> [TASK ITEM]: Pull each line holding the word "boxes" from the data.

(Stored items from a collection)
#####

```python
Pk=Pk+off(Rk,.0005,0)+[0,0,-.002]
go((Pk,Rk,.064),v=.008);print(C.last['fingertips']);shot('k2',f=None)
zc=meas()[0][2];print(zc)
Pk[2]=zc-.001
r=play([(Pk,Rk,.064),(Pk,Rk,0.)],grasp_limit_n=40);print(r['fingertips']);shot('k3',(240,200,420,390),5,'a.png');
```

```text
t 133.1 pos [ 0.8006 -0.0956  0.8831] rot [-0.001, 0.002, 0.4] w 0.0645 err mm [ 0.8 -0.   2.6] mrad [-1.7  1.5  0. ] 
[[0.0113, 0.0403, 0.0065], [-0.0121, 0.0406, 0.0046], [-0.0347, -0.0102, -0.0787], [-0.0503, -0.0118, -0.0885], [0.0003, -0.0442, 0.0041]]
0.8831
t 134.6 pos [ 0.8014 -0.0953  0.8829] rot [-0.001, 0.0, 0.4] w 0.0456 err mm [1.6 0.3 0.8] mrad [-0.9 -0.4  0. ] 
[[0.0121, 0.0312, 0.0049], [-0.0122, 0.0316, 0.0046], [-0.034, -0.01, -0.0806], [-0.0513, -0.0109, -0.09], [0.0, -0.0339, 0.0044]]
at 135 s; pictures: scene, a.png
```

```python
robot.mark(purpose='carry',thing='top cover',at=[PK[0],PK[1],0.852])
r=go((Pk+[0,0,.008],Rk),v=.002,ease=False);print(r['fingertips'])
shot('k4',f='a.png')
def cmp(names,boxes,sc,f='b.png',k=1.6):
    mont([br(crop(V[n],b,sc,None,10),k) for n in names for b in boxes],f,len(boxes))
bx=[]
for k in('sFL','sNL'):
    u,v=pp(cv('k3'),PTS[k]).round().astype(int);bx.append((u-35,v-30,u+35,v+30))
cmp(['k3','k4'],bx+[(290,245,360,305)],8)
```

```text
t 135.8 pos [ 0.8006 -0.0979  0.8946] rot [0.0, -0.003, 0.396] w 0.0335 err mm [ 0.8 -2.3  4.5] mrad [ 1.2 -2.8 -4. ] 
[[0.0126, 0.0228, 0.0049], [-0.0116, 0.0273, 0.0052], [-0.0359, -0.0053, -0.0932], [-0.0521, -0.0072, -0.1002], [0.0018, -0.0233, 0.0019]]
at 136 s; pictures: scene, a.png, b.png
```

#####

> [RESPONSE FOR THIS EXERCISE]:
def cmp(names,boxes,sc,f='b.png',k=1.6):
    mont([br(crop(V[n],b,sc,None,10),k) for n in names for b in boxes],f,len(boxes))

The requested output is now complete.